- Three former Tesla energy salespeople claim they were subject to harassment, discrimination, and inadequate pay in a lawsuit against the company filed on July 25 in San Diego County Superior Court.
- The plaintiffs also claim some of their colleagues created fake sales accounts that inflated their bonuses and deceived investors and shareholders.
- A Tesla representative told Business Insider the plaintiffs’ claims of mistreatment and fraud are untrue.

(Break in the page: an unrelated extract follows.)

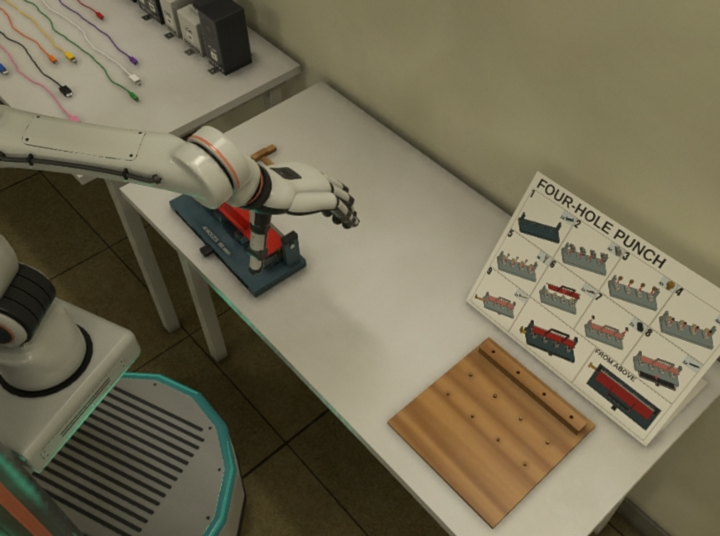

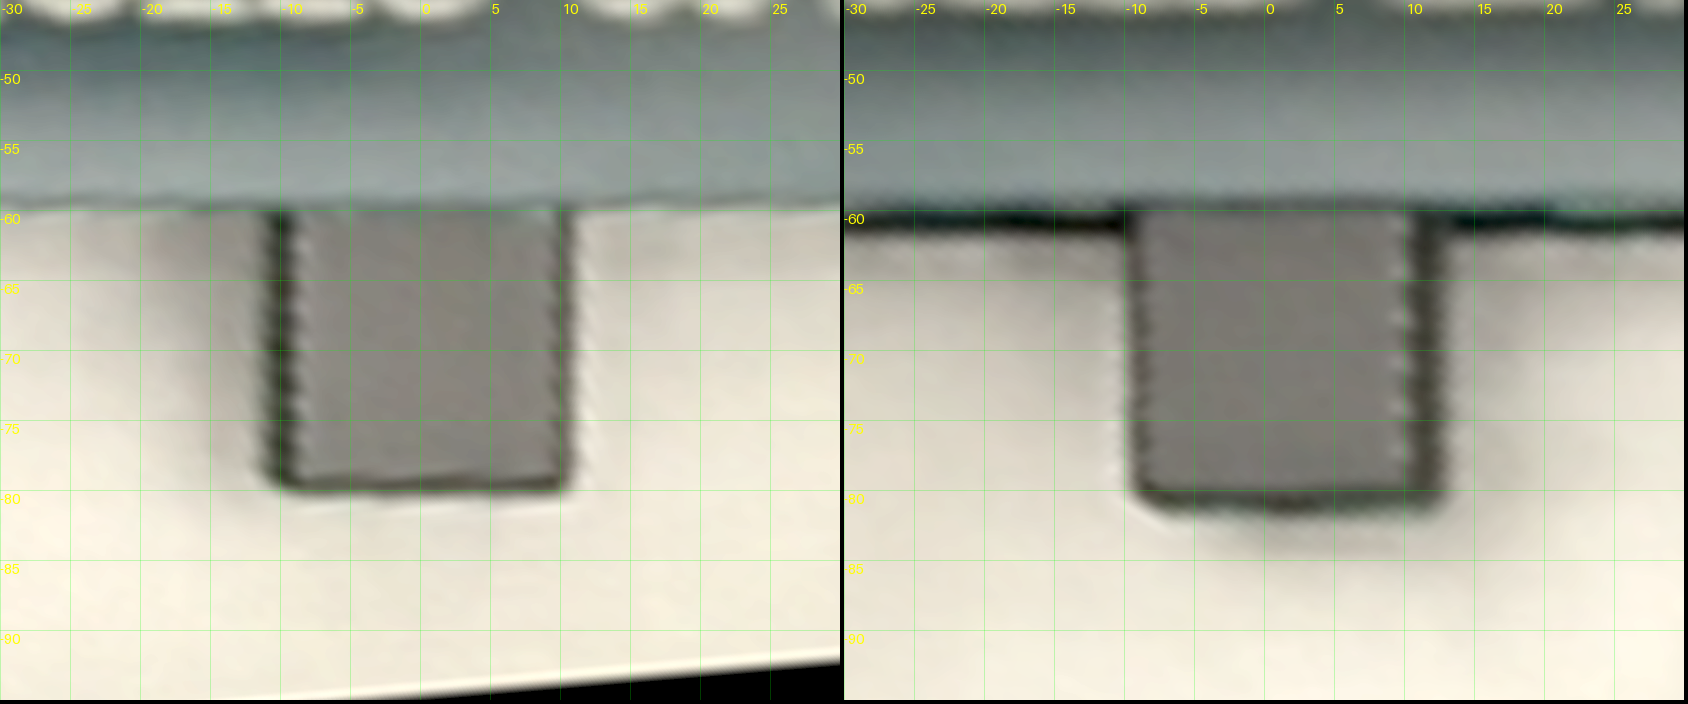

Three former Tesla energy salespeople claim they were subject to harassment, discrimination, and inadequate pay in a lawsuit against the company filed on July 25 in San Diego County Superior Court. The plaintiffs also claim some of their colleagues created fake sales accounts that inflated their bonuses and deceived investors and shareholders.
A Tesla representative told Business Insider the plaintiffs’ claims of mistreatment and fraud are untrue.
“Tesla is absolutely against any form of discrimination, harassment, or unfair treatment of any kind by or against anyone, and we take any concerns raised by employees very seriously, as we did here. In this case, the facts simply don’t support the plaintiffs’ story,” the representative said.
Two of the three plaintiffs, Andrew Staples and Robert Ray, began working for Tesla’s energy sales division, previously named SolarCity, before it was acquired by the company for $2.6 billion in November 2016. The lawsuit does not specify when the third plaintiff, Anqunetta White, was hired. Each was let go around May 2017, according to the lawsuit.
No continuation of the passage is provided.